Nelson Marquez, PT, EdD, Physical Therapy Editor

Nelson Marquez, PT, EdD, Physical Therapy Editor

One of my patients went for her regular checkup with her family physician and was directed to undergo several routine lab tests, which she agreed to. On the day that she was scheduled to meet with her physician for her test results, she requested that I accompany her. She was concerned that the physician would prescribe medications she may not need or would not know what questions to ask. She also was concerned that she would end up like other patients she had observed coming to their medical appointments looking like “walking pharmacies,” with plastic bags full of medications.

So there I was with this patient, anxiously waiting to meet with the physician. While waiting, I carefully explained to the patient the purpose of each lab test she underwent in order to prepare her for the discussion with her physician.

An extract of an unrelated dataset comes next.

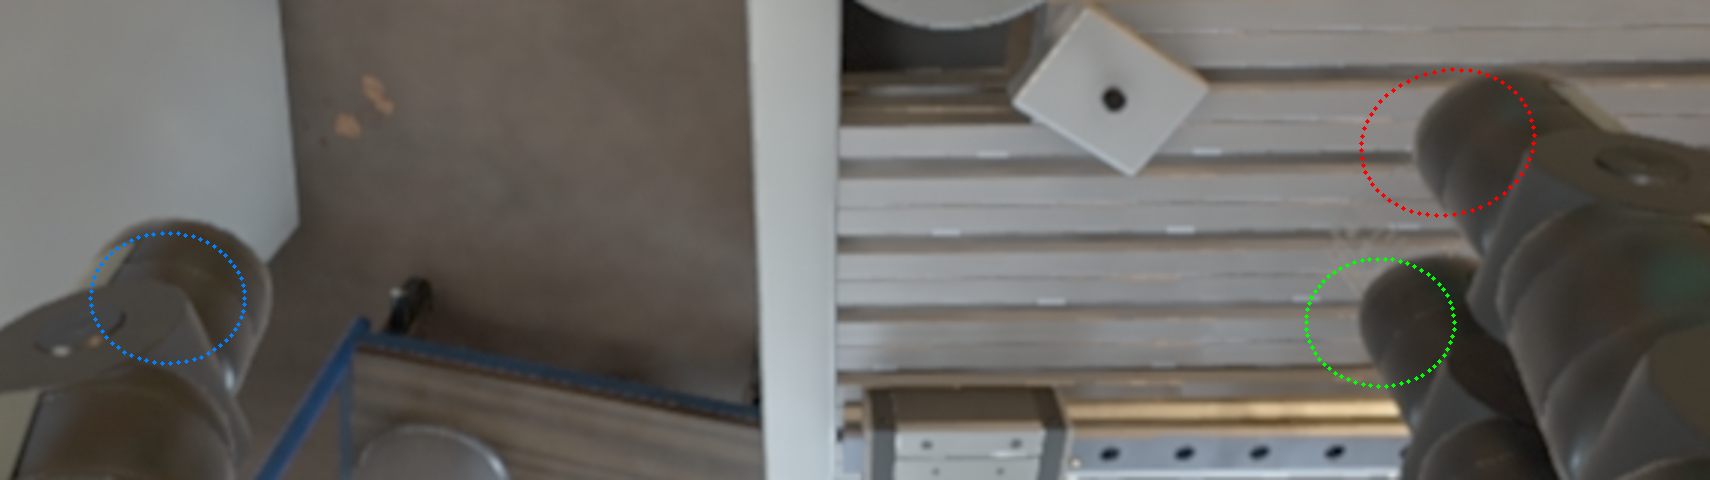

After more than an hour of waiting, the physician walked in. I introduced myself as a “patient advocate.” He recognized me, as he had referred patients for physical therapy in the facility where I had practiced several years earlier. He began going through each test result, checking off each lab value and nodding his head, signifying satisfaction. However, there was one lab value that made him pause and do a double-take — it was slightly off the norm with which he was comparing it. However, overall, he and the patient were satisfied with the results.

Before we left his office, the physician wrote a prescription for the patient. He wanted the patient to take the medication in order to correct the one lab value that he found to be slightly off. The patient turned towards me and, in our native language, requested that I ask the physician questions about the prescription. As I am familiar with the physiologic effects of the medication and recent studies about it, I proceeded by asking the physician for any of the adverse side effects of the medication. He was quick to address my question, saying, “Only GI irritation. This can be managed by taking the medication with food.”

I probed further by asking about the most recent studies that had been published about the effects of the medication, citing its negative effects. Instantaneously, the physician’s demeanor changed. His tone became defensive and he turned the tables by asking me where and how I found this information and what kinds of research I had been reading. He also said randomized, controlled clinical trials are not good evidence to guide treatment selections for patients.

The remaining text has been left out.